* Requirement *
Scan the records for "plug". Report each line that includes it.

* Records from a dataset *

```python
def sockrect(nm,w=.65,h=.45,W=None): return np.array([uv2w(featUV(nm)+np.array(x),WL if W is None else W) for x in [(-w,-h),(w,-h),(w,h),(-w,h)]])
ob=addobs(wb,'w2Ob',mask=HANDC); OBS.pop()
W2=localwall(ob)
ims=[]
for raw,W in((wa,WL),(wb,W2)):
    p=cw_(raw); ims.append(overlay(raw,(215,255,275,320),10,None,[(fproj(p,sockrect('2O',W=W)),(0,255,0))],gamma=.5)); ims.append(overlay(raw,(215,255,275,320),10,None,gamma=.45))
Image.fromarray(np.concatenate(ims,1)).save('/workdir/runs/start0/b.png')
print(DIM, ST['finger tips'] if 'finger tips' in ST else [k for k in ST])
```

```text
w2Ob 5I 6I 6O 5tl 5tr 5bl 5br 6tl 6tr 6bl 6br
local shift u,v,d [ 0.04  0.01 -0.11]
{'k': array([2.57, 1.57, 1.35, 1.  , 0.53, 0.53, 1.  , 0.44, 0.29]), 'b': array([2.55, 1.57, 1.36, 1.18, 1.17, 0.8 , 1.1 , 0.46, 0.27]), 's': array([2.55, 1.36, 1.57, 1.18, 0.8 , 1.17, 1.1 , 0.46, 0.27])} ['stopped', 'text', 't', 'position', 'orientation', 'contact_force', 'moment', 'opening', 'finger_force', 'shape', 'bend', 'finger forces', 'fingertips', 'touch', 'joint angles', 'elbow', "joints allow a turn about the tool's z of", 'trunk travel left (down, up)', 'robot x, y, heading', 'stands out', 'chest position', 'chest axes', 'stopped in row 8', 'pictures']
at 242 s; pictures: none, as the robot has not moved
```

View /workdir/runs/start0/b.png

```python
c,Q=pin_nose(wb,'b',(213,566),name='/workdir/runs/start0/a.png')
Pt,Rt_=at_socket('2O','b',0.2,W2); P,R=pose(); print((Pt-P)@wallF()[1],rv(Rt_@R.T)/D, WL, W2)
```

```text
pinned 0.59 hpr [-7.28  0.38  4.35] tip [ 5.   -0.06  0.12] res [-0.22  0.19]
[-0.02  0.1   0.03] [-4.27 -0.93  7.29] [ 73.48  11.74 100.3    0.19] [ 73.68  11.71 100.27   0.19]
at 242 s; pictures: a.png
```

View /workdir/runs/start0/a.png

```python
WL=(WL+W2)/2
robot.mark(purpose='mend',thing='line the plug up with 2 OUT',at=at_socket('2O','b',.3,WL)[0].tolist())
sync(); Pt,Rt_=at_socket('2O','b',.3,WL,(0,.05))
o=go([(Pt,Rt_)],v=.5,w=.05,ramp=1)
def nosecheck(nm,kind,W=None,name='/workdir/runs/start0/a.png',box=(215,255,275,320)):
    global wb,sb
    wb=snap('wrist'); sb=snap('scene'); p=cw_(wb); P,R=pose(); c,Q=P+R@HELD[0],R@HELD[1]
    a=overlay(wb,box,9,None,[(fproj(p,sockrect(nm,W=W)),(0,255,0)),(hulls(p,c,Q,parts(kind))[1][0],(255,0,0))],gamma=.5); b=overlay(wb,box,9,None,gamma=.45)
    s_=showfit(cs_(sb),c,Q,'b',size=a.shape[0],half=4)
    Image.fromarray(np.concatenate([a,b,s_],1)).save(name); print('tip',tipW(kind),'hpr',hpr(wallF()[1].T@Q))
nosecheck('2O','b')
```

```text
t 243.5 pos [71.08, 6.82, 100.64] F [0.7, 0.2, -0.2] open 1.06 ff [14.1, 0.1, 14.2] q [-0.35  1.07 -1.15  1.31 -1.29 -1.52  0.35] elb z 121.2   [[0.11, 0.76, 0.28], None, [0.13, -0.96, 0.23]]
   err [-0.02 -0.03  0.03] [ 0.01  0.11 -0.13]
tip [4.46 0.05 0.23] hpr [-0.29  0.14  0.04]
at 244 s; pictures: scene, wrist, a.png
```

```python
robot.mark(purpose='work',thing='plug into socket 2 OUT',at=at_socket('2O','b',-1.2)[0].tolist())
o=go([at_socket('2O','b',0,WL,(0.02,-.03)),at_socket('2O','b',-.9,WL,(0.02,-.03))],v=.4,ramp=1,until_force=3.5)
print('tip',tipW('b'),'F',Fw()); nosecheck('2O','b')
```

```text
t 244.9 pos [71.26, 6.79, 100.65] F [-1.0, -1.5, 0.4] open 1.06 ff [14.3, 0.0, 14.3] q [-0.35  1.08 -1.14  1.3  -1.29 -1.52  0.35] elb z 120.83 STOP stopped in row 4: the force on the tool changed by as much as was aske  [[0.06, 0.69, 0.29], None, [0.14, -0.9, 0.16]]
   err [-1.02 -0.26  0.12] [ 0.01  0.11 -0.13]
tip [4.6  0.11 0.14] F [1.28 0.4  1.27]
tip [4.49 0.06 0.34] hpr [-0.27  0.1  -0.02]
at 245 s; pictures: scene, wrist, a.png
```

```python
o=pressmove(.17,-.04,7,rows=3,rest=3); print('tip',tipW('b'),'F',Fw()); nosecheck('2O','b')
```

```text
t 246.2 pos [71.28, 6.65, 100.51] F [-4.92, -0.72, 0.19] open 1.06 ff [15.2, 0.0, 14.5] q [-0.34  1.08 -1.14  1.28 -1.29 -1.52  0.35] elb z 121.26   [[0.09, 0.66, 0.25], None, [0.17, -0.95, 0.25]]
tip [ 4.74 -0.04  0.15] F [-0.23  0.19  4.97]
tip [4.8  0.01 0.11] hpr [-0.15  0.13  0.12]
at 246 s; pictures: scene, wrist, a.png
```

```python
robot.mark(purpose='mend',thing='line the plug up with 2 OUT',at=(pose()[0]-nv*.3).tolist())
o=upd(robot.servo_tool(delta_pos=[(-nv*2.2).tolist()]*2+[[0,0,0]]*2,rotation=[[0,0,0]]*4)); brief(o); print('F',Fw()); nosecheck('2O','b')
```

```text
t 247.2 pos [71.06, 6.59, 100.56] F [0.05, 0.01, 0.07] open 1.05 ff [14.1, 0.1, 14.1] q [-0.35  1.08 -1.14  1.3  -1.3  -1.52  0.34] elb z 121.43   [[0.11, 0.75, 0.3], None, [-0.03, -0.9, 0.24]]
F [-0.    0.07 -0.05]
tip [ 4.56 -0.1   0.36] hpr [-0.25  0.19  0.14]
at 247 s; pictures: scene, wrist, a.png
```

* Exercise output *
robot.mark(purpose='mend',thing='line the plug up with 2 OUT',at=at_socket('2O','b',.3,WL)[0].tolist())
robot.mark(purpose='work',thing='plug into socket 2 OUT',at=at_socket('2O','b',-1.2)[0].tolist())
robot.mark(purpose='mend',thing='line the plug up with 2 OUT',at=(pose()[0]-nv*.3).tolist())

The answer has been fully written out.